As one of the leading multi-GPU deep learning cloud providers, we have a lot of partners that are working to further the advancements of deep learning. We wanted to build a community where we could help our customers connect with our partners to save time, money, and resources. The partners included in our AI Ecosystem have tested their products on our platform and have worked special arrangements with us to provide their solutions to you through our cloud service. They've all agreed to offer their services as a flat-rate included with our service, or as a stand-alone product, so you can continue to trust that you won't ever get a variable bill from us.

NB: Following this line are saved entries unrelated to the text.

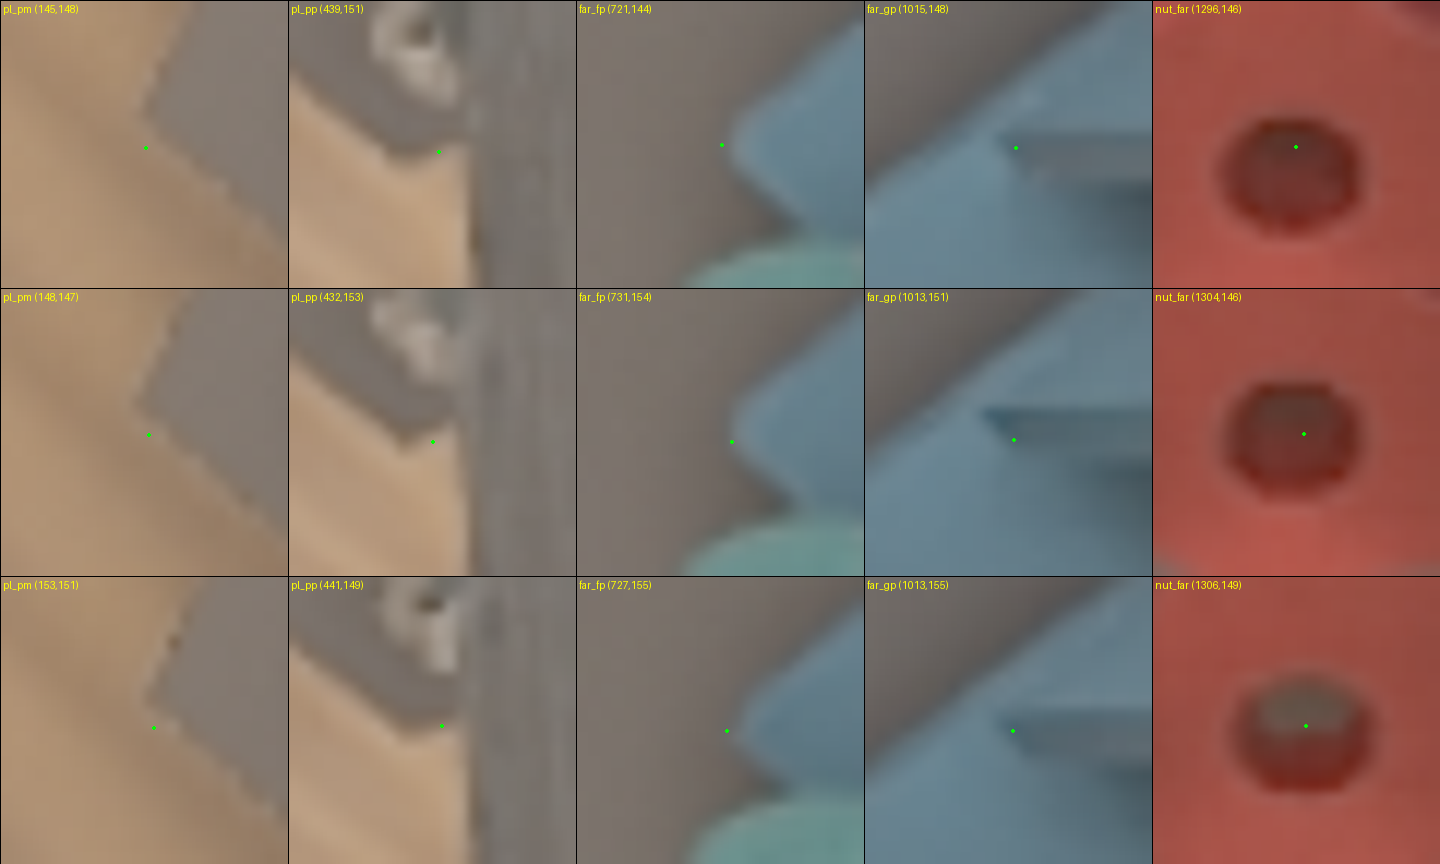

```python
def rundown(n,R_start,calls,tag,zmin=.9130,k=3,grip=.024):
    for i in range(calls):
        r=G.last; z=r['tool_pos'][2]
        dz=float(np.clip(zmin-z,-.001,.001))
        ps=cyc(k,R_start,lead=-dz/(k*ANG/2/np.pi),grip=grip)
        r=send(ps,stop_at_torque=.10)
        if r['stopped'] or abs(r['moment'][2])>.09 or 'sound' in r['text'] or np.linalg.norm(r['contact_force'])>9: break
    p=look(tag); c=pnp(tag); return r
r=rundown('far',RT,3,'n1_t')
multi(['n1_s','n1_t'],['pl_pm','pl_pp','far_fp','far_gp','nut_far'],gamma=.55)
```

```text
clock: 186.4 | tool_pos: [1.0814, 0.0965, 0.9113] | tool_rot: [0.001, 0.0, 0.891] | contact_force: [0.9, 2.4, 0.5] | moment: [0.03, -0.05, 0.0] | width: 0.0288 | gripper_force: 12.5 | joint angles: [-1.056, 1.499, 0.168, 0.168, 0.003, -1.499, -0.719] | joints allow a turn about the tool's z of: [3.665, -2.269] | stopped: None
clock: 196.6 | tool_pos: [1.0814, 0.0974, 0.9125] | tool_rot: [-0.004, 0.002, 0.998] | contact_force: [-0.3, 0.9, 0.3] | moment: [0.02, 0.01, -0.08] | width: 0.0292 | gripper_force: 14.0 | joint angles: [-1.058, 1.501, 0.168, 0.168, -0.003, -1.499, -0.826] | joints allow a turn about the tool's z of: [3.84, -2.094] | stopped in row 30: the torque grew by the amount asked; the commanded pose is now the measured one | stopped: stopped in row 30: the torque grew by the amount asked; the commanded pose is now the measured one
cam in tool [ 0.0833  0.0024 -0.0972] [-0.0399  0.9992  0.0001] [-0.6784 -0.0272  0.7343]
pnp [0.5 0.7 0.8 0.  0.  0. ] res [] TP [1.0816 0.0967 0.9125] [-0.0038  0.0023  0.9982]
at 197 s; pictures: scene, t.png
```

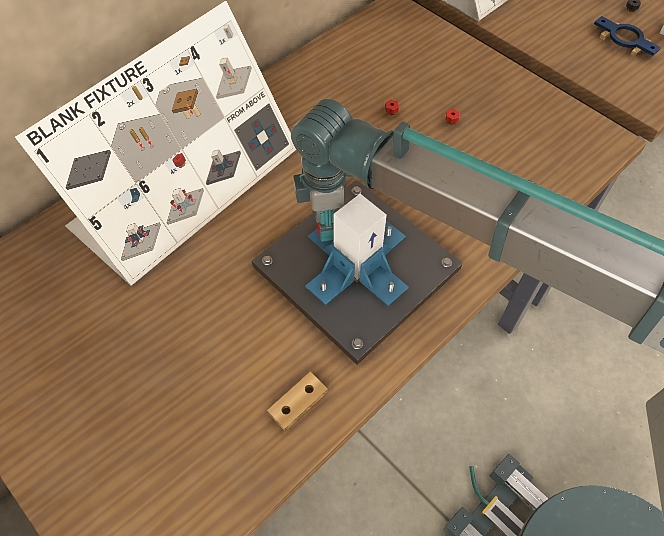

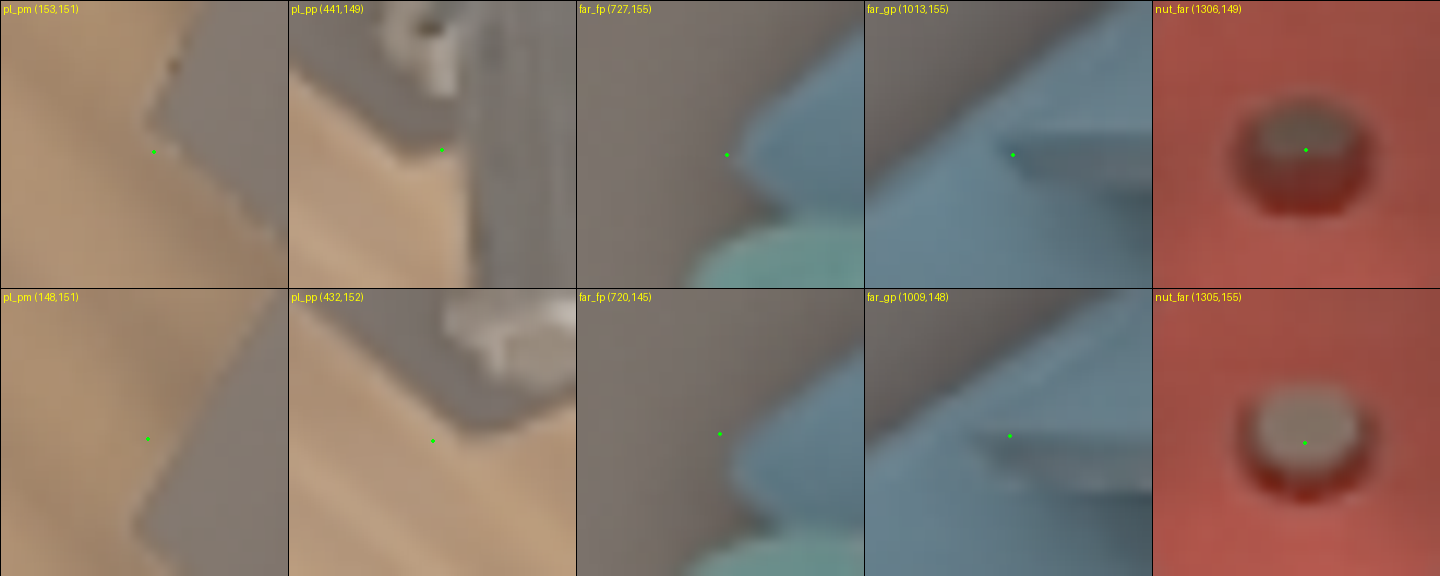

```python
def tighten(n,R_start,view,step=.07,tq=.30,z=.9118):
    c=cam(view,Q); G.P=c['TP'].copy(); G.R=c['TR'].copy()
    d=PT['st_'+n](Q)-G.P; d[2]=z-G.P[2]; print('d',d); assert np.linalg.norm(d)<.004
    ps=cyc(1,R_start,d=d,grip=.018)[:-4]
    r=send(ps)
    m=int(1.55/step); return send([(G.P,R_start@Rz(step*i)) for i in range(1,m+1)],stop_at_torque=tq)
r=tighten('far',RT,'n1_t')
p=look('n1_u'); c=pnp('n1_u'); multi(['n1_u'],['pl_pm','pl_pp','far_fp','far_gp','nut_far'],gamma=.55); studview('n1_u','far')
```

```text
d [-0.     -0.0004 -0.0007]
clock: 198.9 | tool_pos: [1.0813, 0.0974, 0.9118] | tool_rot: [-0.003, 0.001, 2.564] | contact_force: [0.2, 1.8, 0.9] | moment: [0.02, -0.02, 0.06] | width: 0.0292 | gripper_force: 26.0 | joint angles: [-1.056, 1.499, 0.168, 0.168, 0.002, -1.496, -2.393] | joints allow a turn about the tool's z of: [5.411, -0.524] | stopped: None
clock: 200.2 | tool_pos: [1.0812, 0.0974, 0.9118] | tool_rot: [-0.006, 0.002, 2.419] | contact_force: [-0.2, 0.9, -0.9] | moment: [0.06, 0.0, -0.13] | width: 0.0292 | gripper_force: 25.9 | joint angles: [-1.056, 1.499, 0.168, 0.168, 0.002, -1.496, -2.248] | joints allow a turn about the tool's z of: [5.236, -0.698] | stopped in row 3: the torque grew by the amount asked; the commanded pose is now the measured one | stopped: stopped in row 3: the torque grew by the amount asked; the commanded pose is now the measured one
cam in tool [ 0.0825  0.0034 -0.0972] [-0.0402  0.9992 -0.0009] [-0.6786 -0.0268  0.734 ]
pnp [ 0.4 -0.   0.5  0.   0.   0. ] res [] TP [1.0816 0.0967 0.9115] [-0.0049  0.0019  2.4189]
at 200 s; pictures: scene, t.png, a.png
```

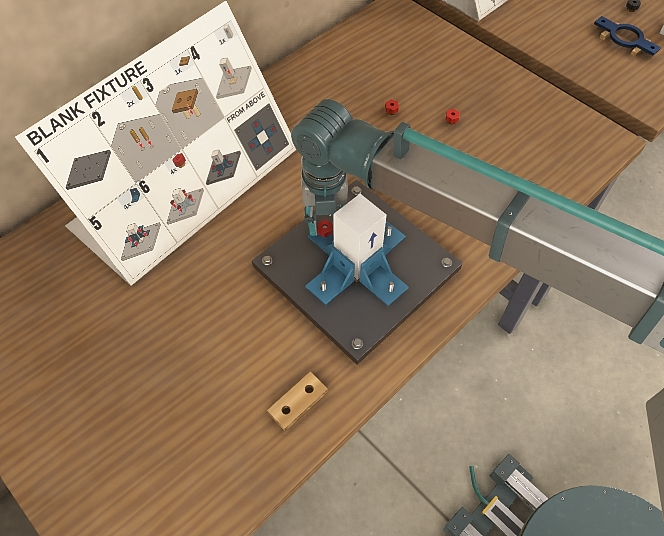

The Kubeflow project is dedicated to making deployments of machine learning (ML) workflows on Kubernetes simple, portable and scalable. Its goal is to make scaling machine learning (ML) models and deploying them to production as simple as possible, by letting Kubernetes do what it’s great at: (1) Easy, repeatable, portable deployments on a diverse infrastructure, (2) Deploying and managing loosely-coupled microservices, (3) Scaling based on demand. Anywhere you are running Kubernetes, you should be able to run Kubeflow.
The Lucd Artificial Intelligence platform is a highly flexible platform that includes applications for data ingestion, exploration and business intelligence. In addition, Lucd is a platform for rapidly creating business specific AI capabilities and solutions.
With DKube from One Convergence, the data scientists do not need extensive IT expertise to find, download, and maintain ML frameworks, CUDA libraries, RDMA tools and various of other tools and libraries. Dkube installs on the Cirrascale Cloud Services platform in less than hour and can onboard a customer's data scientists quickly allowing them to conduct their Tensorflow or PyTorch experiments with ease.
Spell lets you start running cloud ML projects out of the box so you can get to the fun stuff faster. Start-ups and big businesses alike use Spell to accelerate discovery and manage their end-to-end machine learning pipeline. Easily keep track of models and results, and deploy them to Kubernetes/Kubeflow with one click.
H2O is a fully open source, distributed in-memory ML platform with linear scalability. H2O supports the most widely used statistical and machine learning algorithms including gradient boosted machines, generalized linear models, deep learning and more. It has an industry leading AutoML functionality that automatically runs through all the algorithms and their hyperparameters to produce a leaderboard of the best models.
The OmniSci platform is designed to overcome the scalability and performance limitations of legacy analytics tools faced with the scale, velocity and location attributes of today’s big datasets. Those tools are collapsing, becoming too slow and too hardware-intensive to be effective in big data analytics. OmniSci is a breakthrough technology, originating from MIT, designed to leverage the massively parallel processing of GPUs alongside traditional CPU compute, for extraordinary performance at scale.
PowerAI Vision makes computer vision with deep learning more accessible to business users. PowerAI Vision includes an intuitive toolset that empowers subject matter experts to label, train, and deploy deep learning vision models, without coding or deep learning expertise. It includes the most popular deep learning frameworks and their dependencies, and it is built for easy and rapid deployment and increased team productivity. By combining PowerAI Vision software with accelerated IBM® Power Systems™, enterprises can rapidly deploy a fully optimized and supported platform with blazing performance.
The absolute fastest storage offering to remove bottlenecks faced by customers who use inference training datasets consisting of millions of files to improve outcomes and increase accuracy of deep learning models. WekaIO’s Matrix software is a fully parallel and distributed file system that has been designed from scratch to leverage Flash technology. Both data and metadata are distributed across the entire storage infrastructure to ensure massively parallel access to NVMe drives.